Federal law lets states choose whether to cover anti-obesity drugs, and most states have chosen not to. The list is shrinking, too: California, New Hampshire, Pennsylvania, and South Carolina all dropped weight-loss GLP-1 coverage on January 1, 2026, North Carolina dropped it and then reinstated it, and a couple of other states have proposed cutting it. So if you’re hoping Medicaid covers Wegovy or Zepbound just for weight loss, your odds are against you.
But “not covered for weight loss” is not the same as “no coverage at all.”
Medicaid generally must cover a GLP-1 when it’s prescribed for a covered medical condition — not just weight. Your plan can still require the drug to be on its formulary, plus documentation and prior authorization. Coverage often opens up if you have:
- •Type 2 diabetes — GLP-1s like Ozempic and Mounjaro are widely covered for diabetes.
- •Heart disease — Wegovy is FDA-approved to lower cardiovascular risk in certain patients.
- •Moderate-to-severe obstructive sleep apnea — Zepbound is FDA-approved for this.
- •MASH (a serious liver disease) — Wegovy is FDA-approved for adults with MASH and moderate-to-advanced fibrosis.
- •You're under 21 — A federal rule called EPSDT can require coverage for kids and young adults that adults don't get.
The takeaway: your real question isn’t “does Sesame take Medicaid.” It’s “will my Medicaid plan cover this drug, for my diagnosis, with a prior authorization?” Two people in the same state can get different answers based on their health history.
Your state matters most, and the list changes every few months.
We keep a plain-English breakdown of who covers what.
See whether Medicaid covers GLP-1s in your state →Does the 2026 BALANCE Model change the answer for Medicaid?

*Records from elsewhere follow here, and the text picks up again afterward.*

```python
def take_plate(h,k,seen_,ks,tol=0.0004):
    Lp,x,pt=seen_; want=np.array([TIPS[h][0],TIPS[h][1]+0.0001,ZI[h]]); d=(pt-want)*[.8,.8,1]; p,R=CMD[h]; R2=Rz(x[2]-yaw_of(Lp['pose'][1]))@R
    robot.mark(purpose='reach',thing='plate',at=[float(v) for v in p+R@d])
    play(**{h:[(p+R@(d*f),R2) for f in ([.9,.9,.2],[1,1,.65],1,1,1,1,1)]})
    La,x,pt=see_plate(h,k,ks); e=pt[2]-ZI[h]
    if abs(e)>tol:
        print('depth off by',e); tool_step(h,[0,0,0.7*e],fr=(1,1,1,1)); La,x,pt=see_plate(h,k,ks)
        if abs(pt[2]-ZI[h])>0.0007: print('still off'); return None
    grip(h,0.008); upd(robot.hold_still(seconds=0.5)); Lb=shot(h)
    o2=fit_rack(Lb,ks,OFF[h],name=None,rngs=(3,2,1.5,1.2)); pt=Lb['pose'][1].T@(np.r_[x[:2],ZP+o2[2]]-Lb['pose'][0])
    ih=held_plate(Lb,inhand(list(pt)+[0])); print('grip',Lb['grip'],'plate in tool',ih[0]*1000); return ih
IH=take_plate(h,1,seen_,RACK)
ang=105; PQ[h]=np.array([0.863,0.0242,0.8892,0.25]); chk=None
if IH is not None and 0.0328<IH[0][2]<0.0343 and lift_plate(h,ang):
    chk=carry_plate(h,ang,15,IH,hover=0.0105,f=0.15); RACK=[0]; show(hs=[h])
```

Answer: Not for Sesame — Sesame still won’t bill Medicaid. But the new federal BALANCE Model could change whether your Medicaid covers the drug. Announced by CMS in December 2025, it lets state Medicaid programs opt in to lower-cost GLP-1 coverage for weight management between May 1, 2026 and January 1, 2027. The catch: it’s voluntary, so it only helps if your state joins, and CMS says it doesn’t guarantee coverage for any one person.
If you’ve read that “Medicare and Medicaid are starting to cover Ozempic,” this is the program behind the headlines. A few things to keep straight:
Before you count on coverage that hasn’t arrived yet, check whether your state is actually participating. Our state breakdown tracks it: see your state’s status →
3 real ways to get a GLP-1 when you’re on Medicaid
Answer: You have three realistic paths. If your state Medicaid covers obesity GLP-1s, use a Medicaid-accepting clinic — not a cash-pay site. If you have a qualifying condition like type 2 diabetes, Medicaid often covers a GLP-1 even in states that don’t cover it for weight loss. If neither fits, your choices are paying cash, appealing a denial, or a manufacturer self-pay program.
Think of it as three doors. Find the one that’s yours.
🚪 Door 1 — Your state covers it for weight loss
You live in one of the ~13 states that cover obesity GLP-1s. Your move: see a doctor who accepts Medicaid — your regular doctor, a community health center, or a Medicaid telehealth provider — and have them request a prior authorization. Cost: usually $0 to a few dollars. The catch: most states require prior approval, a minimum BMI, and sometimes a lifestyle program first. It isn’t automatic, but it’s the cheapest path by far — so don’t pay cash on Sesame for something your Medicaid would cover.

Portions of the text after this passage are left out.